In Count Two of the cross claim, the RCF defendants allege common-law indemnification. Therefore, the court reviews our law concerning common-law indemnification, as set forth in Valente v. Securitas Sec. Services, USA, Inc., 152 Conn.App. 196, 203-04, 96 A.3d 1275 (2014). Citing, Kaplan v. Merberg Wrecking Corp., 152 Conn. 405, 412, 207 A.2d 732 (1965), the Appellate Court in Valente, supra, noted that “[g]enerally, there is no right to indemnification between joint tortfeasors.” Kaplan v. Merberg Wrecking Corp., supra, recognized an exception to this general rule. “Kaplan teaches that indemnification is available from a third party on whom a primary exposure of liability is claimed to rest. To hold a third party liable to indemnify one tortfeasor for damages awarded against [*26]  it to the plaintiff for negligently causing harm to the plaintiff, a defendant seeking indemnification must establish that: (1) the third party against whom indemnification is sought was negligent; (2) the third party’s active negligence, rather than the defendant’s own passive negligence, was the direct, immediate cause of the accident and the resulting harm; (3) the third party was in control of the situation to the exclusion of the defendant seeking reimbursement; and (4) the defendant did not know of the third party’s negligence, had no reason to anticipate it, and reasonably could rely on the third party not to be negligent.” (Citation omitted.) Valente v. Securitas Sec. Services, USA, Inc., supra, 152 Conn.App. 203-04. “Our Supreme Court has defined exclusive control of the situation, for the purpose of a common-law indemnification claim, as exclusive control over the dangerous condition that gives rise to the accident.” (Internal quotation marks omitted.) Id., citing, Pellecchia v. Connecticut Light & Power Co., 139 Conn.App. 767, 775, 57 A.3d 803 (2012) (dangerous condition held to be electric power line which electrocuted plaintiff), cert. denied, 308 Conn. 911, 61 A.3d 532 (2013).

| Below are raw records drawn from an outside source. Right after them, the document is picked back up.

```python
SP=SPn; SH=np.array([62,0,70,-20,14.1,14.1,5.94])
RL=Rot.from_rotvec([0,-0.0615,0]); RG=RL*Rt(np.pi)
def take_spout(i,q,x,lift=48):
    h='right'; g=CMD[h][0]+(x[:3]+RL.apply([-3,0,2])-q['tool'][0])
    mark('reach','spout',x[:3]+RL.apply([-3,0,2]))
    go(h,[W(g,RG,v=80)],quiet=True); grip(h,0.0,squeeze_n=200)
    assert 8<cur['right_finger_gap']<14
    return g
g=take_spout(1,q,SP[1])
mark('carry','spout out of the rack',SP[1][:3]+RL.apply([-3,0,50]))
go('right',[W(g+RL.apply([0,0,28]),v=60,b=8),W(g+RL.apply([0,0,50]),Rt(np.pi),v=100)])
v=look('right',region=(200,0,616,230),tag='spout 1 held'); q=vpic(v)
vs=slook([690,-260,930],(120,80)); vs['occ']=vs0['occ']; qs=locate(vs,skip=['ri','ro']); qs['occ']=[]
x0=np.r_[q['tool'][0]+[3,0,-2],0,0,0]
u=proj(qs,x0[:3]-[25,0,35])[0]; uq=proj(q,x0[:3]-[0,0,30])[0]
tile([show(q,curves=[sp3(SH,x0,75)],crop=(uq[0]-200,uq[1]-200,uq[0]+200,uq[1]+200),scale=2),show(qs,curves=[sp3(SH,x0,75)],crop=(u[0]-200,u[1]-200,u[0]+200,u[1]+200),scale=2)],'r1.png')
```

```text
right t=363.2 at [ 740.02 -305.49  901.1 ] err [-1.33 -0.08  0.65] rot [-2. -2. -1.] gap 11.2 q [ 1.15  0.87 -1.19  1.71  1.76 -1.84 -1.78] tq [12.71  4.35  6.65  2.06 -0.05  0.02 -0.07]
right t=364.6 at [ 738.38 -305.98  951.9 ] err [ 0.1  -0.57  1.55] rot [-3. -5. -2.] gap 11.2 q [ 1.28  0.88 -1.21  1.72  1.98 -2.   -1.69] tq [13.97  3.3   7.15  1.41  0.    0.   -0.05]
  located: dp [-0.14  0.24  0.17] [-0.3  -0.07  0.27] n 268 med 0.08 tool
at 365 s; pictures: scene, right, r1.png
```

The court has reviewed the objection to the motion for summary judgment filed by the RCF defendants and notes, as pointed out by Licata in her reply brief, that the RCF defendants have [*27]  not addressed Licata’s claim in her motion for summary judgment that she did not control the situation that prevailed at the RCF’s facility on the date of the minor’s injury; nor is it alleged in the cross claim that Licata controlled the situation. An essential element of common-law indemnification is that the third party, Licata, was in control of the situation to the exclusion of the third-party plaintiffs. Valente v. Securitas Sec. Services, USA, Inc., supra, 152 Conn.App. 203-04; Pellecchia v. Connecticut Light & Power Co., supra, 139 Conn.App. 775. The third-party plaintiffs, the RCF defendants, have produced little to no credible evidence; nor have they alleged or argued that Licata was in control of the situation to the exclusion. “Where a claim is asserted in the statement of issues but thereafter receives only cursory attention in the brief without substantive discussion or citation of authorities, it is deemed to be abandoned.” (Citations omitted; internal quotation marks omitted.) Merchant v. State Ethics Commission, 53 Conn.App. 808, 818, 733 A.2d 287 (1999). These same principles apply to claims raised in the trial court. Connecticut Light and Power Co. v. Department of Public Utility Control, 266 Conn. 108, 120, 830 A.2d 1121 (2003).

For the foregoing reasons discussed, herein, Licata’s motion for summary judgment is granted as to Count Two alleging common-law indemnification.

ORDERS

Licata’s Motion for Summary Judgment is granted as to Count One, which alleges contractual indemnification and Count [*28]  Two, which alleges common-law indemnification.